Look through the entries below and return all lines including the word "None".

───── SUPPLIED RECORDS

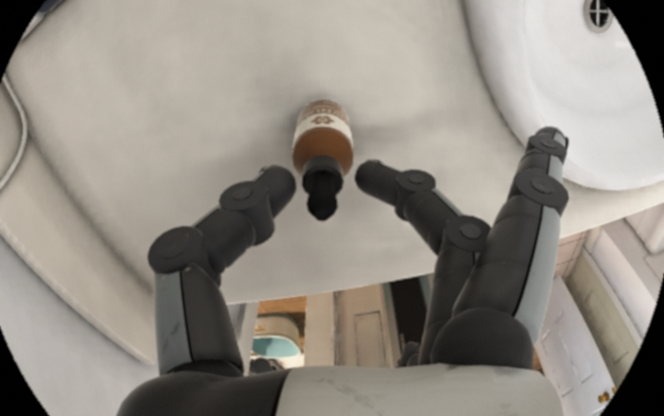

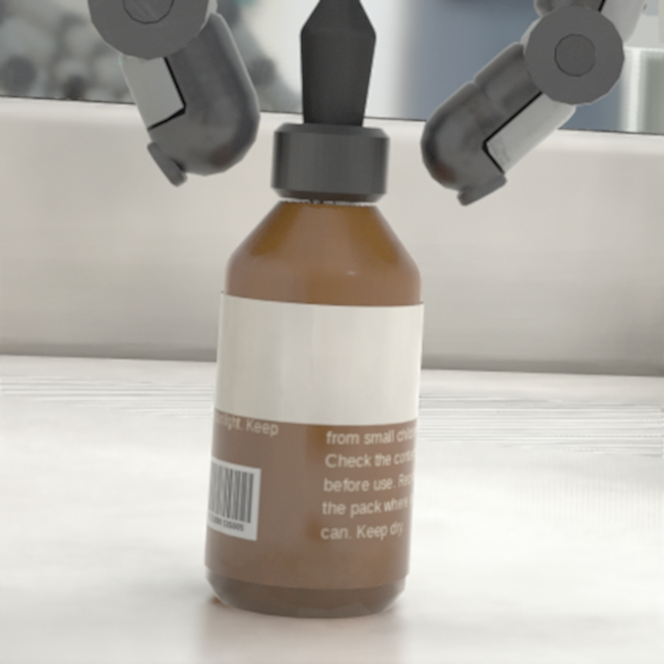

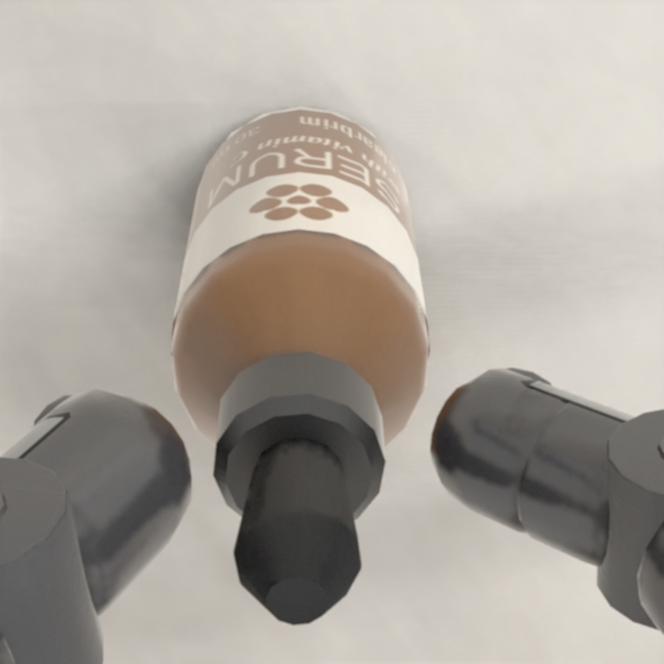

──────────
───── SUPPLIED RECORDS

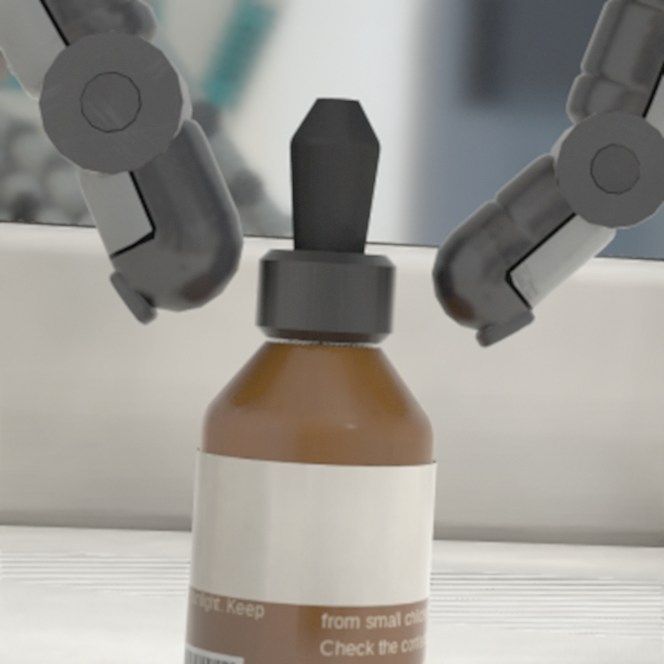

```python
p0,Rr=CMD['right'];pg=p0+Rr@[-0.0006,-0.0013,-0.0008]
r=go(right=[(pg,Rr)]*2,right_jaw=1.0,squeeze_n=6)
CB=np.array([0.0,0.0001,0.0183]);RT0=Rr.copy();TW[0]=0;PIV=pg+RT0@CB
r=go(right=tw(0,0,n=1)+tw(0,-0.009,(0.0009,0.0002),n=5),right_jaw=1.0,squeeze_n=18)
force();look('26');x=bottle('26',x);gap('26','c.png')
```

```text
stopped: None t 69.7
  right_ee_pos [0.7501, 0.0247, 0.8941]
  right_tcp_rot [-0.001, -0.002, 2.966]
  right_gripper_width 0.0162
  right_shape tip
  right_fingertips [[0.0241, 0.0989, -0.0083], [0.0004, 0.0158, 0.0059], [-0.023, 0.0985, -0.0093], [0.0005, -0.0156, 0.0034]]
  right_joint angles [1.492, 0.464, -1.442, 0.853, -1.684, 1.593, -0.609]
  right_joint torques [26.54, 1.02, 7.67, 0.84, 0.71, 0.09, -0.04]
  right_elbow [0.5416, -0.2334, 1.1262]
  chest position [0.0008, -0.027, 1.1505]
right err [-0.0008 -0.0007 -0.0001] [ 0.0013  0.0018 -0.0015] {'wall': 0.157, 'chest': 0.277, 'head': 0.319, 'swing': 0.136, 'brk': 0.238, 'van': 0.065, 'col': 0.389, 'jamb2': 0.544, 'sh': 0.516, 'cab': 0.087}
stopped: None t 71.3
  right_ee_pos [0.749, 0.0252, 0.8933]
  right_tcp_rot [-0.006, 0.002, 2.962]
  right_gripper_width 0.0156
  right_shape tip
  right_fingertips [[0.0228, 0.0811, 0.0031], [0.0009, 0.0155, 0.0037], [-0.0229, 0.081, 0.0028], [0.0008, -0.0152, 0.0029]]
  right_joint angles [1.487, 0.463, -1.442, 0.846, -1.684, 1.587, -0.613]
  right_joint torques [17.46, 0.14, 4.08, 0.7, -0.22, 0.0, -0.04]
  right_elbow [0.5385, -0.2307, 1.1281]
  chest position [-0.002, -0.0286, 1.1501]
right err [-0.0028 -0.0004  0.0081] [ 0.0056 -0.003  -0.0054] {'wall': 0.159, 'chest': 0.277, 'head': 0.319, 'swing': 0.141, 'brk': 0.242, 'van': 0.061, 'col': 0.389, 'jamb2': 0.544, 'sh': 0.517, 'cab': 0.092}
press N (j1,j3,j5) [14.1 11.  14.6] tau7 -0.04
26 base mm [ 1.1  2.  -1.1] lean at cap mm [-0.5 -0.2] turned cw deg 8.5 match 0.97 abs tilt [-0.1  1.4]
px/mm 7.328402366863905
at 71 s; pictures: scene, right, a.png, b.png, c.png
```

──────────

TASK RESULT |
stopped: None t 69.7
stopped: None t 71.3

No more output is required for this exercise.